Segundo o Governo Estadual, a média da taxa de isolamento nesse início foi de 49%, quando o correto, para que a quarentena funcione efetivamente, deveria ser de 70%

O “Em Quarentenaconversou com alguns correspondentes da Agência Mural que moram em de diferentes regiões de São Paulo para saber como foram os primeiros 20 dias oficiais de quarentena. 

Como será que anda o movimento de pessoas nas periferias da cidade? A população está respeitando o isolamento social e seguindo as demais orientações para combater o coronavírus?

Renan mora no Jardim Jaraguá, na zona norte de São Paulo e compartilhou o que mais chamou sua atenção em sua vizinhança. 

“Foi uma festa de aniversário que começou numa sexta-feira à noite e terminou no sábado pela manhã. Nela era possível ver as pessoas bebendo no mesmo copo e dividindo a mangueira de narguile, como se não tivesse um vírus à solta”. (ouça a partir de 00:01)

Ira mora em Perus, na zona noroeste de São Paulo. Ela contou que por lá, o movimento nas ruas não mudou. “Muitas crianças seguem brincando nas ruas. E os jovens e adultos seguem se reunindo em frente à suas casas pra jogar conversa fora”. (a partir de 01:00)

Ela também disse que no centro do bairro o que mais se vê são filas em banco e em lotéricas. “O mesmo acontece nos mercados, nos açougues e nas farmácias, onde ainda encontramos famílias inteiras realizando compras”. (ouça em 01:14)

Carol, que vive em Carapicuíba, na Grande São Paulo, falou que em seu bairro as pessoas não estão levando a quarentena a sério. “Ontem e hoje fui ao mercado comprar algumas coisas e notei que muitos comércios estavam abertos. Por exemplo, loja de brinquedos, mecânico e loja de equipamentos para celulares, Não só os serviços essenciais estão abertos”. (ouça em 01:29)

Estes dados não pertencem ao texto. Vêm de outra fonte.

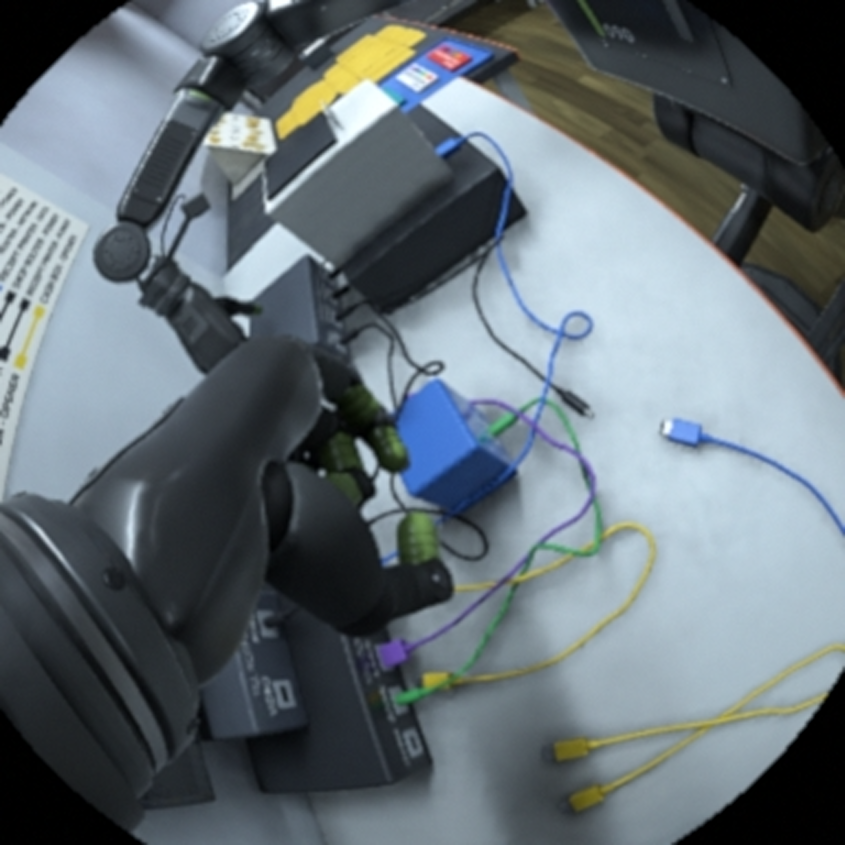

Pietra, da Vila Medeiros, zona norte de São Paulo, disse que a medida foi mais respeitada só no começo. “Lá pelo dia 24 de março, quando os comércios não essenciais foram obrigados a fechar, isso realmente aconteceu aqui. Mas agora, em abril, a gente vê que apesar dos comércios estarem fechados, as pessoas estão mais tranquilas. Tem mais gente na rua”. (em 02:14)

Ela também comentou como está a situação do bairro vizinho, o Jardim Brasil. “Como tem um mercado grande no bairro, que é o Bergamini, então nas ruas perto dele tem bastante aglomeração. Bastante gente na rua. Inclusive, até algumas semanas atrás, os comércios estavam abertos. Tudo normal como se nada tivesse acontecendo”. (em 02:45)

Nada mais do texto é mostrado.